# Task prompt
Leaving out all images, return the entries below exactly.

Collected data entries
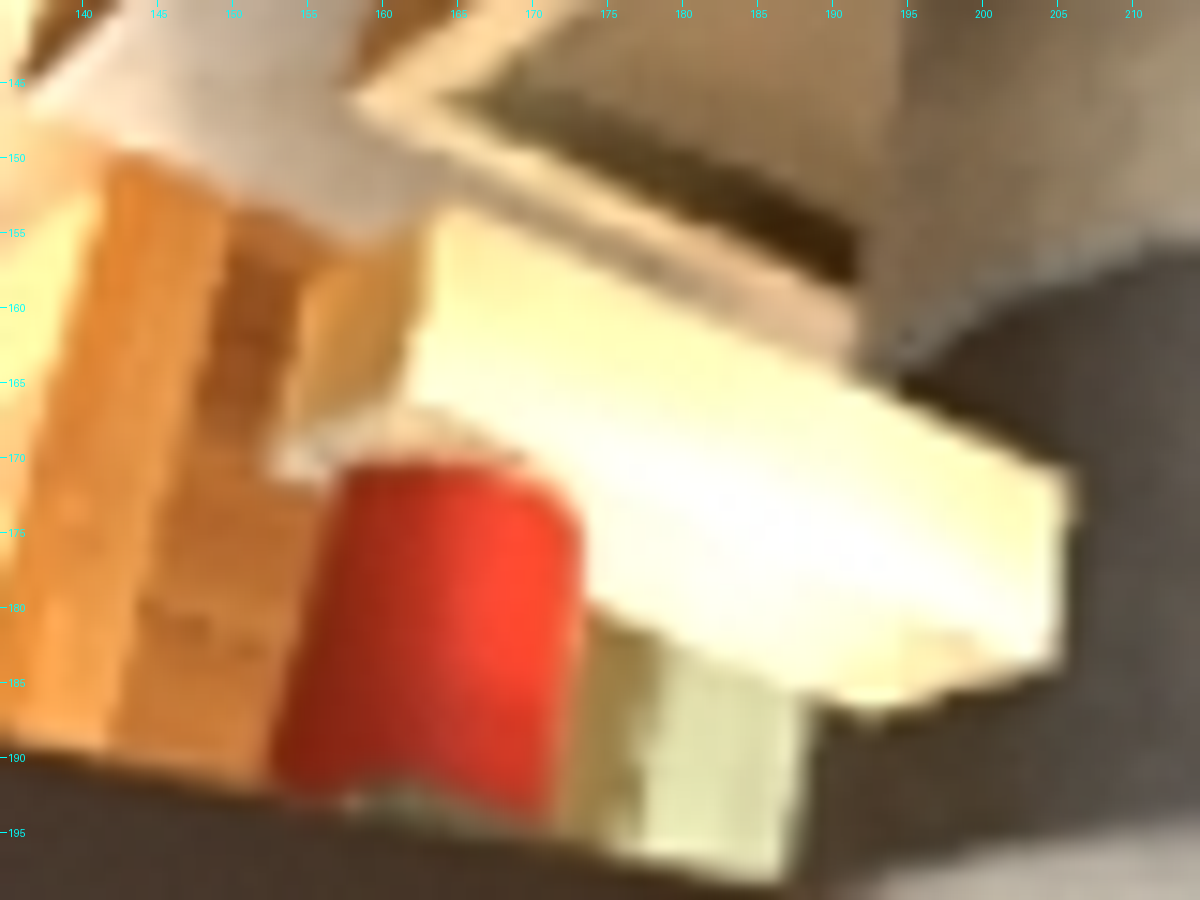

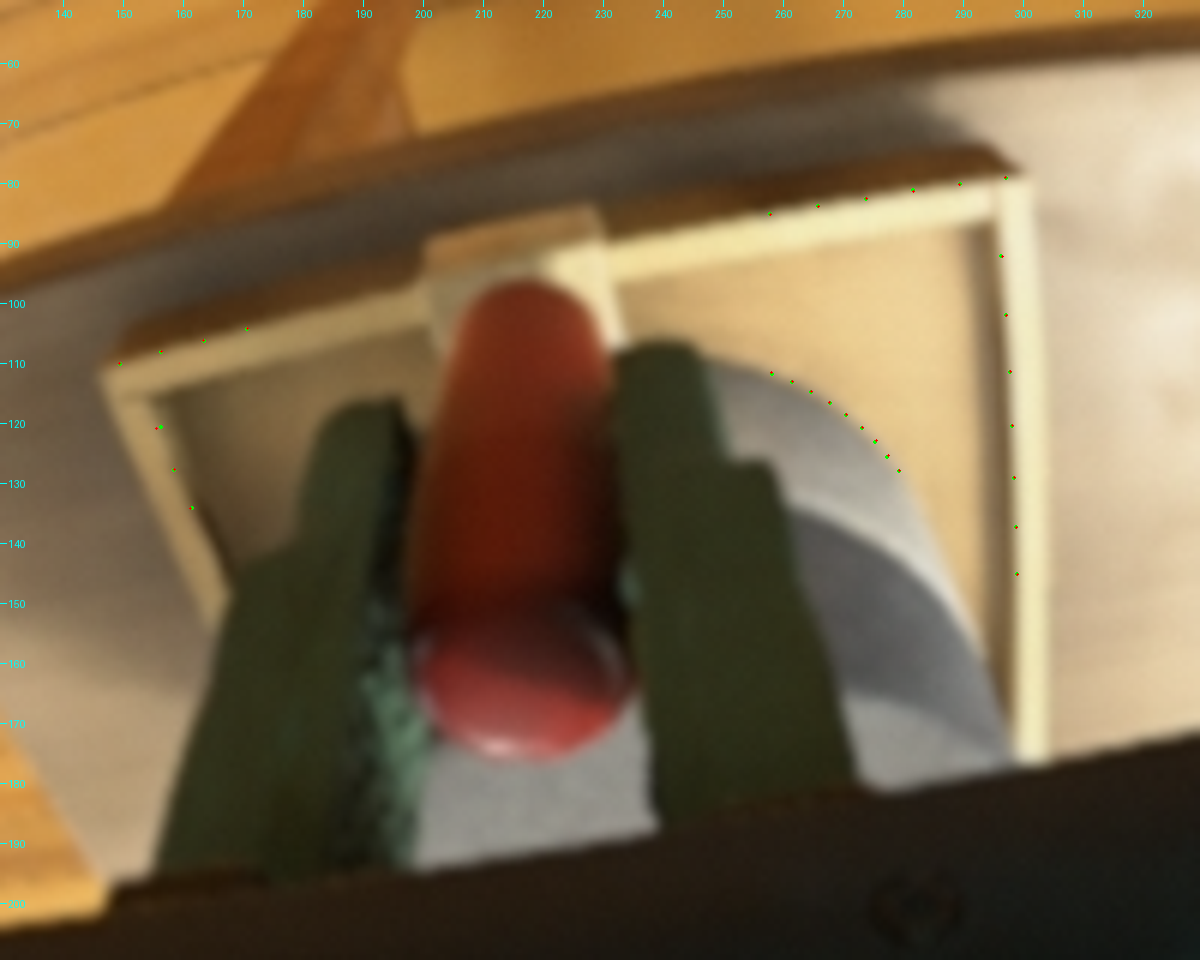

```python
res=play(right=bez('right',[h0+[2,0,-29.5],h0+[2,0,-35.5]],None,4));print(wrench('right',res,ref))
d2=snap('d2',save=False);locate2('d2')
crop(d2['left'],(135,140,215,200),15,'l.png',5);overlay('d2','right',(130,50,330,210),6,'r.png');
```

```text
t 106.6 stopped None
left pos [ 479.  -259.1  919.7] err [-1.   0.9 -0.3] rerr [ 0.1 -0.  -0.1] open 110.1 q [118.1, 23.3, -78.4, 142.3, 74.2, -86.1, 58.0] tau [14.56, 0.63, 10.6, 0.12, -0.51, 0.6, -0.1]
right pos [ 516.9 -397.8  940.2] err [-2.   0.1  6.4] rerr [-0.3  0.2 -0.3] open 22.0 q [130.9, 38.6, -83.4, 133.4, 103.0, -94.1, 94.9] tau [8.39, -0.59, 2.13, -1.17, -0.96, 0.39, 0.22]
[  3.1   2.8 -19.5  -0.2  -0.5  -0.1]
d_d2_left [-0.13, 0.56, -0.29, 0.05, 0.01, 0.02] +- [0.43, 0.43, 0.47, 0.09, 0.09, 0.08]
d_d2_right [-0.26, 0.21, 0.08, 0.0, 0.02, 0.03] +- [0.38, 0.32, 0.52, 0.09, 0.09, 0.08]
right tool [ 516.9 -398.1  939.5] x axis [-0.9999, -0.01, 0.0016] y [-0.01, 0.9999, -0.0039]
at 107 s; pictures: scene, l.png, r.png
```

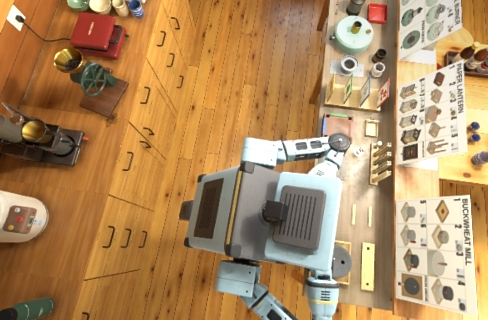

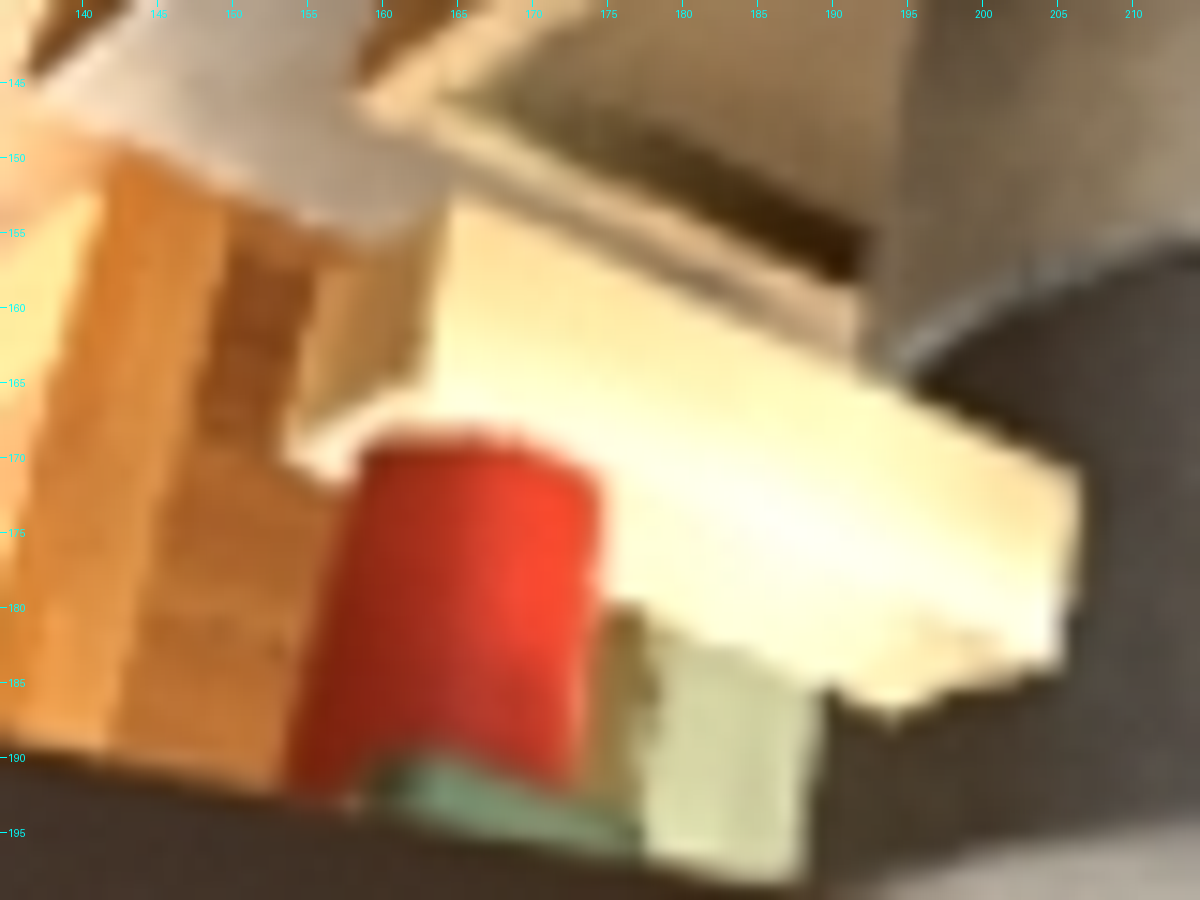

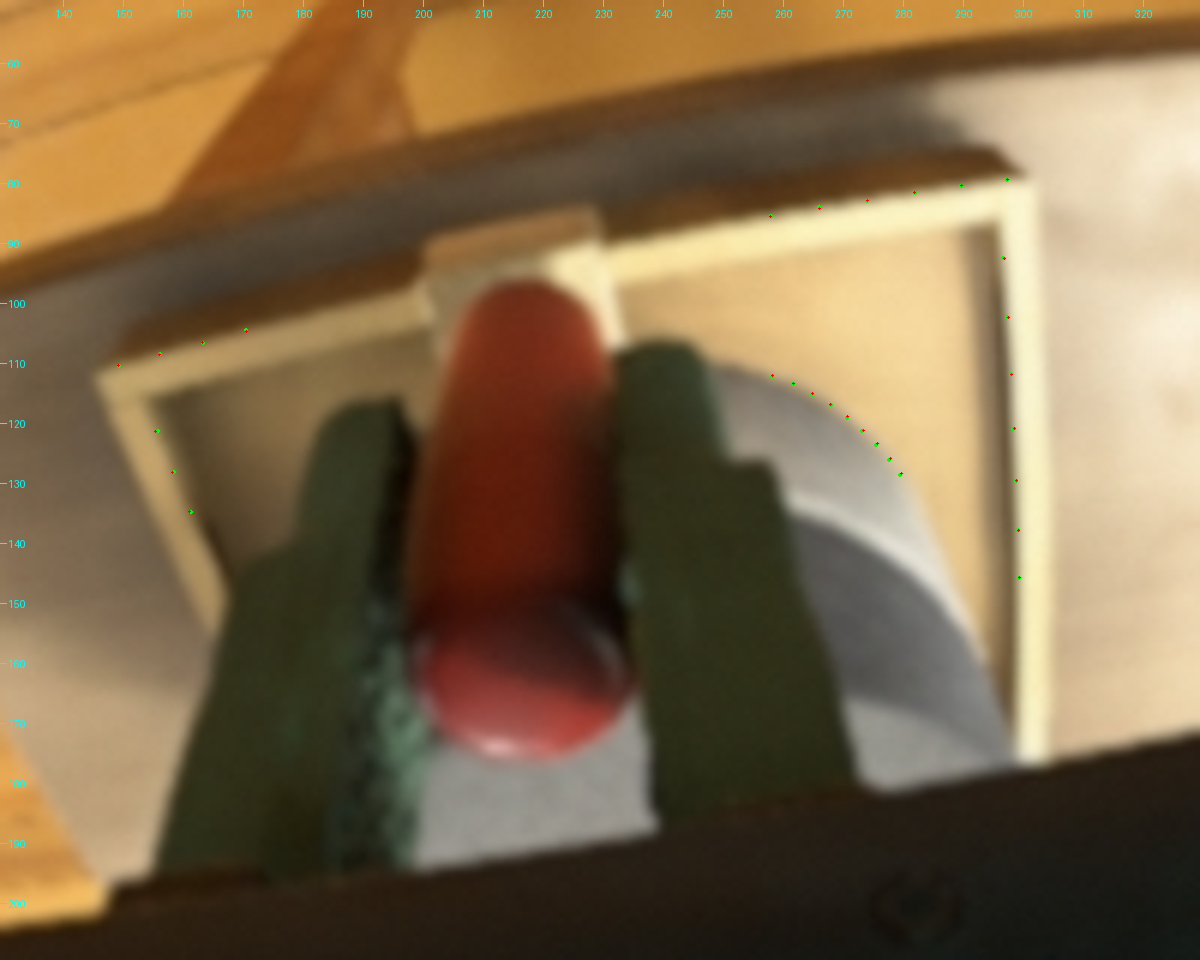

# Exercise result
```python
res=play(right=bez('right',[h0+[2,0,-29.5],h0+[2,0,-35.5]],None,4));print(wrench('right',res,ref))
d2=snap('d2',save=False);locate2('d2')
crop(d2['left'],(135,140,215,200),15,'l.png',5);overlay('d2','right',(130,50,330,210),6,'r.png');
```

```text
t 106.6 stopped None
left pos [ 479.  -259.1  919.7] err [-1.   0.9 -0.3] rerr [ 0.1 -0.  -0.1] open 110.1 q [118.1, 23.3, -78.4, 142.3, 74.2, -86.1, 58.0] tau [14.56, 0.63, 10.6, 0.12, -0.51, 0.6, -0.1]
right pos [ 516.9 -397.8  940.2] err [-2.   0.1  6.4] rerr [-0.3  0.2 -0.3] open 22.0 q [130.9, 38.6, -83.4, 133.4, 103.0, -94.1, 94.9] tau [8.39, -0.59, 2.13, -1.17, -0.96, 0.39, 0.22]
[  3.1   2.8 -19.5  -0.2  -0.5  -0.1]
d_d2_left [-0.13, 0.56, -0.29, 0.05, 0.01, 0.02] +- [0.43, 0.43, 0.47, 0.09, 0.09, 0.08]
d_d2_right [-0.26, 0.21, 0.08, 0.0, 0.02, 0.03] +- [0.38, 0.32, 0.52, 0.09, 0.09, 0.08]
right tool [ 516.9 -398.1  939.5] x axis [-0.9999, -0.01, 0.0016] y [-0.01, 0.9999, -0.0039]
at 107 s; pictures: scene, l.png, r.png
```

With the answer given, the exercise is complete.